YOUR SOLIN GENERATED RECIPE
Cottage Cheese Protein Cheesecake
Blended cottage cheese and vanilla whey baked over a nutty almond crust, finished with a drizzle of honey and a silky smooth texture.
INGREDIENTS
175g 2% Low Fat Cottage Cheese
20g Vanilla Whey Protein Powder
30g Liquid Egg Whites
18g Almond Flour
1 tsp Honey
1/2 tsp Vanilla Extract
PREPARATION
Preheat your oven to 325°F (160°C).
In a small bowl, mix the almond flour with a few drops of water or a tiny bit of the honey to create a crumbly texture, then press it firmly into the bottom of a 4-inch ramekin or small springform pan.

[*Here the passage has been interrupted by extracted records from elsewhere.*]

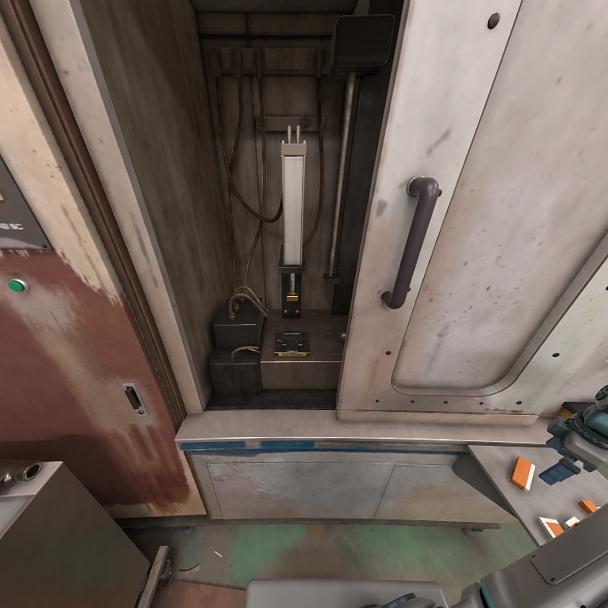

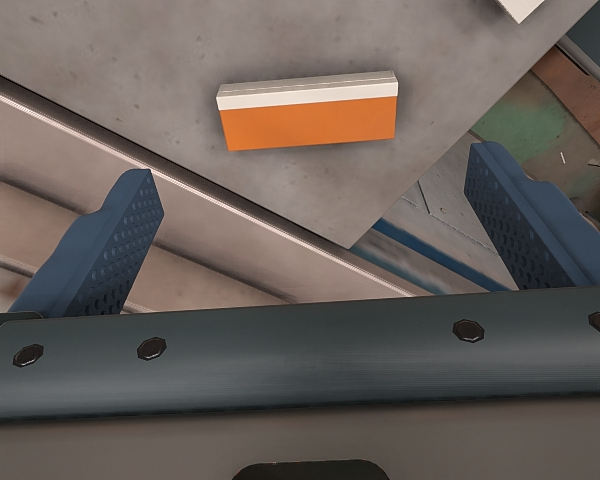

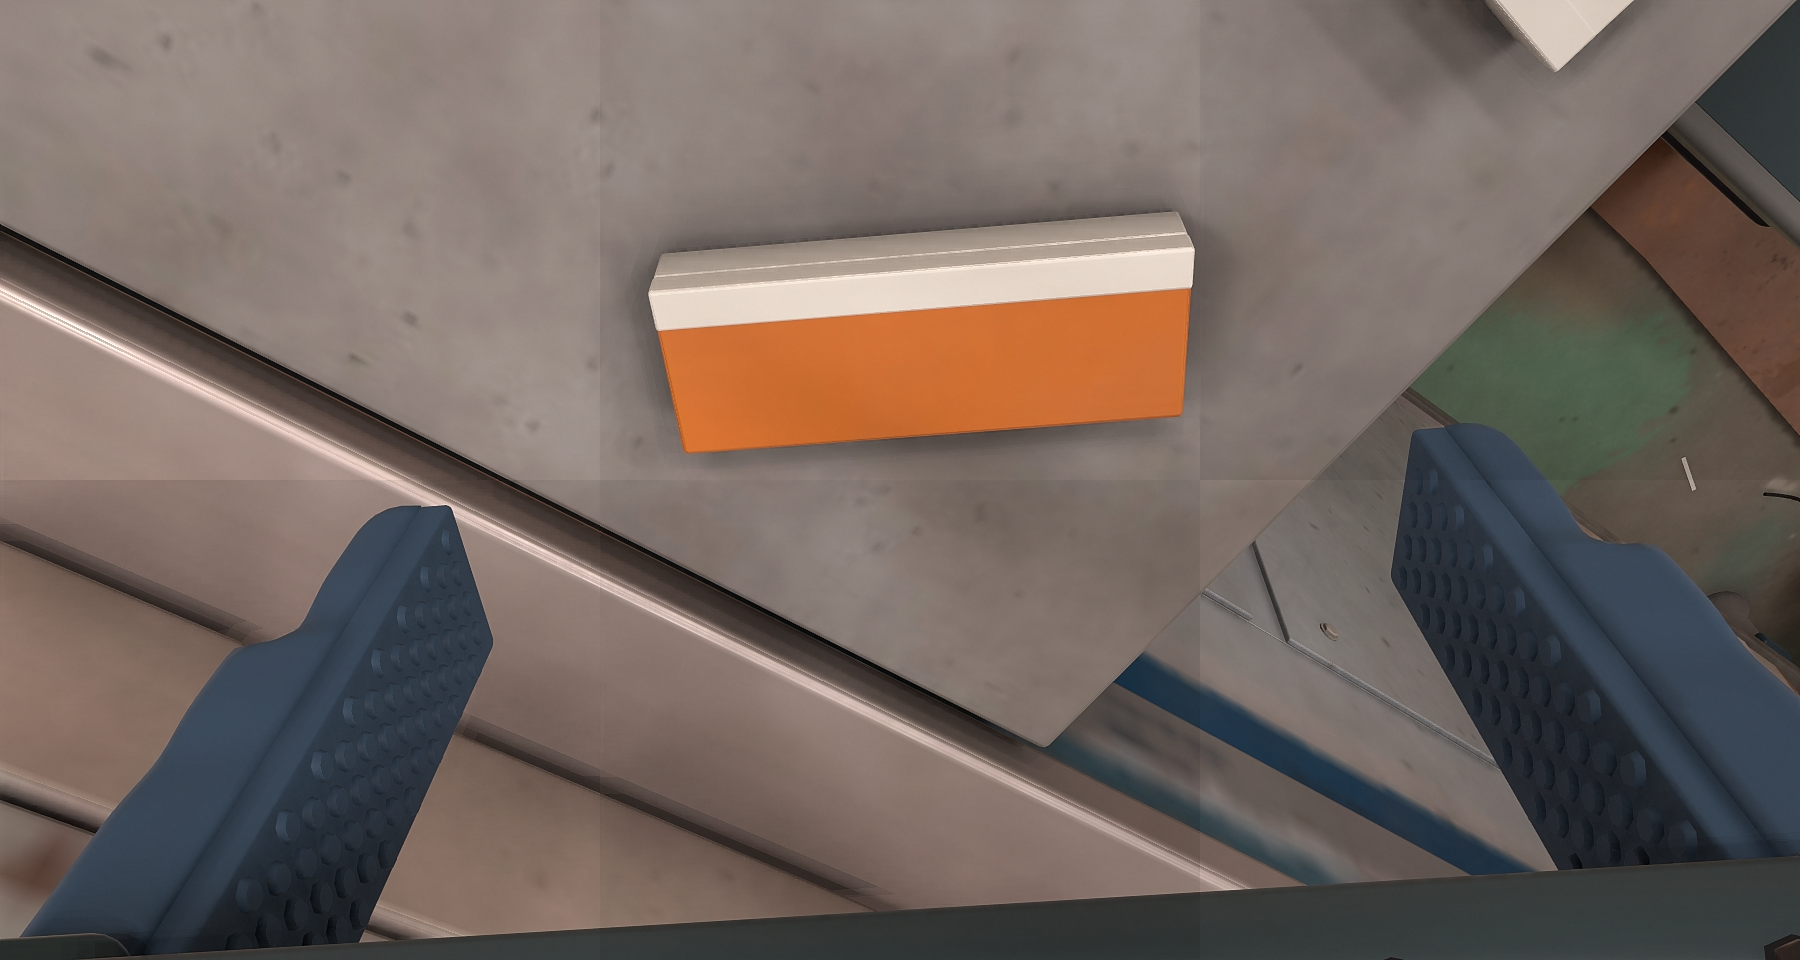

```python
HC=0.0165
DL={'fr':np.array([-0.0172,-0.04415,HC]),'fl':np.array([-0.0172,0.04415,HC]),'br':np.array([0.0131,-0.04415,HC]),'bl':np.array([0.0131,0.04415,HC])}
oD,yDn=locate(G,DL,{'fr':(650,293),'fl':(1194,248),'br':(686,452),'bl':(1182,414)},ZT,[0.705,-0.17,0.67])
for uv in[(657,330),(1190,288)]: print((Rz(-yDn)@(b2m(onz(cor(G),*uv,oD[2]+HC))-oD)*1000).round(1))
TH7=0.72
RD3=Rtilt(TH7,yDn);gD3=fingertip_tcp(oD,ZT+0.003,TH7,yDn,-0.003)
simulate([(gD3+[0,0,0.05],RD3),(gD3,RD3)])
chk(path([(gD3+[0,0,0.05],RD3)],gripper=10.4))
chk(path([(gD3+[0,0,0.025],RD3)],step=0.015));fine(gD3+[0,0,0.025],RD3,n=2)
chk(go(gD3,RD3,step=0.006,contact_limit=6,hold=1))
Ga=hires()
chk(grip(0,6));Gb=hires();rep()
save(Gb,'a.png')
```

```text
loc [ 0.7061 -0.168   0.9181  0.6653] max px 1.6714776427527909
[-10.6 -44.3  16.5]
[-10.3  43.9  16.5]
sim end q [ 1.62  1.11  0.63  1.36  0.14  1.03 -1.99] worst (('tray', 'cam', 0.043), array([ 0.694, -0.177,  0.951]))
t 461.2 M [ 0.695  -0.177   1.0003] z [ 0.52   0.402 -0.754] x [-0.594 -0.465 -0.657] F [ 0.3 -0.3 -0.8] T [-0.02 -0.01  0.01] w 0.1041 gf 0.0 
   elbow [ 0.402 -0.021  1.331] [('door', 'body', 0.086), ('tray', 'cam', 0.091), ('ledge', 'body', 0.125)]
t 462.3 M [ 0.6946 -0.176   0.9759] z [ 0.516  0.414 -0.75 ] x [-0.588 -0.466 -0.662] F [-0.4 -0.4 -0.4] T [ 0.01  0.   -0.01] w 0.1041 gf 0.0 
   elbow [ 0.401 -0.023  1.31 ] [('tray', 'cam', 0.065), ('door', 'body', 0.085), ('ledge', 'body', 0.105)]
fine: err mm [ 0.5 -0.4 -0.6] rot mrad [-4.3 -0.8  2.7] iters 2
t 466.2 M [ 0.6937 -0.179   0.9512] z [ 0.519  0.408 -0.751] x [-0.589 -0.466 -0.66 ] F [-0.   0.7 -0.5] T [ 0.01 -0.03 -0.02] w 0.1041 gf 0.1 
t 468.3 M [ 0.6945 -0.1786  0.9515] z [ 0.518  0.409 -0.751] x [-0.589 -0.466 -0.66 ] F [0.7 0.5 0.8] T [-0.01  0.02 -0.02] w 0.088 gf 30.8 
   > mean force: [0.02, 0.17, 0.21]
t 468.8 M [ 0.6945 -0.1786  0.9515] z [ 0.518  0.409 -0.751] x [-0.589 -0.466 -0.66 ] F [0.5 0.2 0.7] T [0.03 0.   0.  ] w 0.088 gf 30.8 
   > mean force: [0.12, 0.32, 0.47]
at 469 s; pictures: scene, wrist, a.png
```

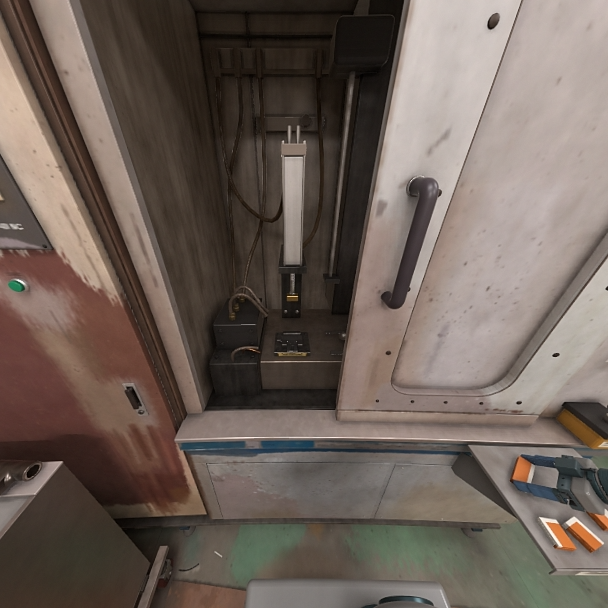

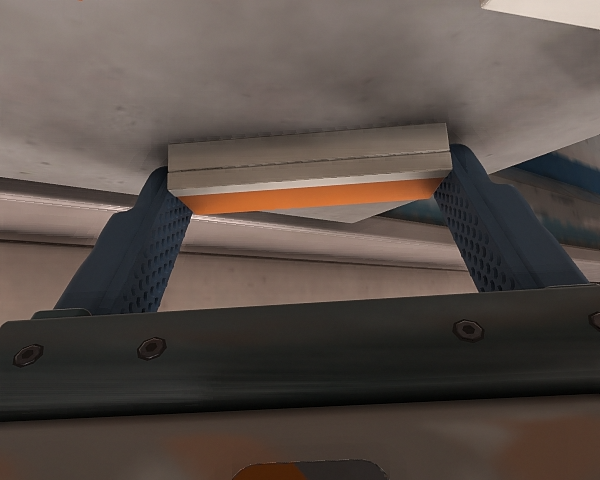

Place the cottage cheese, protein powder, egg whites, vanilla extract, and the remaining honey into a high-speed blender.
Blend on high until the mixture is completely smooth and no cottage cheese curds remain.
Pour the cheesecake batter over the almond crust in the ramekin.
Bake for 25 to 30 minutes, or until the edges are set and the center has a very slight jiggle.
Remove from the oven and allow to cool at room temperature for 30 minutes.
Transfer to the refrigerator and chill for at least 2 hours to allow the texture to fully set before serving.